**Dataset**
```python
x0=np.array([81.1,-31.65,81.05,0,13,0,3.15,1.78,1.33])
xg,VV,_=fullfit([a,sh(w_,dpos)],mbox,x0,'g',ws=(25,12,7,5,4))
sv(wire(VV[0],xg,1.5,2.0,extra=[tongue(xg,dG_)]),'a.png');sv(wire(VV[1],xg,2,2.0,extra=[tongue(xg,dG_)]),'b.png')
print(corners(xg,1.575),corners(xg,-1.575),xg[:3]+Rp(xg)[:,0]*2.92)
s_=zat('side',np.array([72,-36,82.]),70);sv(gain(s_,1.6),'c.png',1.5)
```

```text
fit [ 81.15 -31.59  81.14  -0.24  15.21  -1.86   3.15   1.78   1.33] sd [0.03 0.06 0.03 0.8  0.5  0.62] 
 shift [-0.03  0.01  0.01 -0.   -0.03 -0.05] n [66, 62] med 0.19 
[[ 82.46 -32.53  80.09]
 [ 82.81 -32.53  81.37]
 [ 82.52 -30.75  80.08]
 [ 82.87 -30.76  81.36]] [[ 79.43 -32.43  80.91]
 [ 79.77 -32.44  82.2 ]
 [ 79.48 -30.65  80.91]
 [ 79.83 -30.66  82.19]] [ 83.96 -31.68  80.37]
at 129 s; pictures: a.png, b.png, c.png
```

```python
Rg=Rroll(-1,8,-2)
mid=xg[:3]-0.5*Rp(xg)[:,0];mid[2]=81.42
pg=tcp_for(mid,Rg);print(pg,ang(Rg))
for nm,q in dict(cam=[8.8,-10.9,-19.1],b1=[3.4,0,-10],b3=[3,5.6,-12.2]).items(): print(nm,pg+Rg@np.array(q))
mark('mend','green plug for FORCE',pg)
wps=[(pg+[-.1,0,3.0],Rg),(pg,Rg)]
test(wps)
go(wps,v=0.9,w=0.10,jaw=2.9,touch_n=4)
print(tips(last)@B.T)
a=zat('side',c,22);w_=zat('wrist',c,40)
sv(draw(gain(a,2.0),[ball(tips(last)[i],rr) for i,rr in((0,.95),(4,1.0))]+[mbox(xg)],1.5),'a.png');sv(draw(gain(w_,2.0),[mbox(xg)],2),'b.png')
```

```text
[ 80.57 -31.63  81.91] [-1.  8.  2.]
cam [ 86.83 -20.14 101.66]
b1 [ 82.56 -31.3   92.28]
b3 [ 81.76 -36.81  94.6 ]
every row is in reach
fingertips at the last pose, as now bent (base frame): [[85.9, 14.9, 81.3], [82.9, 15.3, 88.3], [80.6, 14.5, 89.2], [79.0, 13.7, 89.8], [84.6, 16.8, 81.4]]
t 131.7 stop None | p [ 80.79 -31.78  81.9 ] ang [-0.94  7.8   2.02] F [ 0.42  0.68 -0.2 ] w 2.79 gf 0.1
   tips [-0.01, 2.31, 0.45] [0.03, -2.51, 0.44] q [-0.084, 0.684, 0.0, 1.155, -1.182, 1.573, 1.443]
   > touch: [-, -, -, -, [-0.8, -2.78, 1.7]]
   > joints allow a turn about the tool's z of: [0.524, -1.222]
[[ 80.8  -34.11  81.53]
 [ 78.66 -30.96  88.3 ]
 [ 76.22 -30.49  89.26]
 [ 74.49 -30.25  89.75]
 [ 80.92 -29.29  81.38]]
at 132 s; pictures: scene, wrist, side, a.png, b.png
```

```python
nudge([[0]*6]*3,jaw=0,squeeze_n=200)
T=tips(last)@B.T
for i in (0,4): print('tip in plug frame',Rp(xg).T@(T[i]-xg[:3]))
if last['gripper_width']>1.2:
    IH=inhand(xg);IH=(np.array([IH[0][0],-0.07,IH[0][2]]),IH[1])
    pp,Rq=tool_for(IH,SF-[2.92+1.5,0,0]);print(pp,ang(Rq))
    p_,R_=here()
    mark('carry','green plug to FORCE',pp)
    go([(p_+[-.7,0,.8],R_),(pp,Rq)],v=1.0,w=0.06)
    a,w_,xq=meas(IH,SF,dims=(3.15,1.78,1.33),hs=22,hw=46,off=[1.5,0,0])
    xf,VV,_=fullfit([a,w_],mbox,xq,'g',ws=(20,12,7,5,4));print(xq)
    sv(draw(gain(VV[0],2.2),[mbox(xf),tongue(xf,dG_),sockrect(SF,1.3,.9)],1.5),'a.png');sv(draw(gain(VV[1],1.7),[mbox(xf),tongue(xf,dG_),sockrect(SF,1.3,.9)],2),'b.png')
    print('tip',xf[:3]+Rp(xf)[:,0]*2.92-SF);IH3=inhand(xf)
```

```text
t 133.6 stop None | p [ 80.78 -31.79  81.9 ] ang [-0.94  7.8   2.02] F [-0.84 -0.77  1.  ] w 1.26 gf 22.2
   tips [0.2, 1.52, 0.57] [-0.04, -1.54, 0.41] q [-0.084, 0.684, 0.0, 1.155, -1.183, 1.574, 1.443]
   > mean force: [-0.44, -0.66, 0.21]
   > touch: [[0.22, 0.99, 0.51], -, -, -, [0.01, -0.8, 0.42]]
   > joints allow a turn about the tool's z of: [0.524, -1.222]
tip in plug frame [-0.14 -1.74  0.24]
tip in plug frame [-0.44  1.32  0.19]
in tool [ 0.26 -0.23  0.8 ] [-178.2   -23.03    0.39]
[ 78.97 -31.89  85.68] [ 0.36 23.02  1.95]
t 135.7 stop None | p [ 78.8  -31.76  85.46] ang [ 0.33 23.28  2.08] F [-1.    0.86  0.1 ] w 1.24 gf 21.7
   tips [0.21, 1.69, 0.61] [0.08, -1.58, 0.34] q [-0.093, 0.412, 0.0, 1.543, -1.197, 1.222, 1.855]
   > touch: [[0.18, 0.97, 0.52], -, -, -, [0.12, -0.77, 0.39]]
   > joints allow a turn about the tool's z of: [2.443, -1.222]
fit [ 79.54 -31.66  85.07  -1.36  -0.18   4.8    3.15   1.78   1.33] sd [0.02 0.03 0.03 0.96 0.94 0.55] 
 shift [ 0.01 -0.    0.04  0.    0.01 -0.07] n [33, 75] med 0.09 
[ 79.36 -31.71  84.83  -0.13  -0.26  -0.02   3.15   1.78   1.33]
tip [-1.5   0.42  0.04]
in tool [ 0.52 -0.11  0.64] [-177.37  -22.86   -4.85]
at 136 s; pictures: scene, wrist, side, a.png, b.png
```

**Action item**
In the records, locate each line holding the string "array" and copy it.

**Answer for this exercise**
x0=np.array([81.1,-31.65,81.05,0,13,0,3.15,1.78,1.33])
s_=zat('side',np.array([72,-36,82.]),70);sv(gain(s_,1.6),'c.png',1.5)
for nm,q in dict(cam=[8.8,-10.9,-19.1],b1=[3.4,0,-10],b3=[3,5.6,-12.2]).items(): print(nm,pg+Rg@np.array(q))
    IH=inhand(xg);IH=(np.array([IH[0][0],-0.07,IH[0][2]]),IH[1])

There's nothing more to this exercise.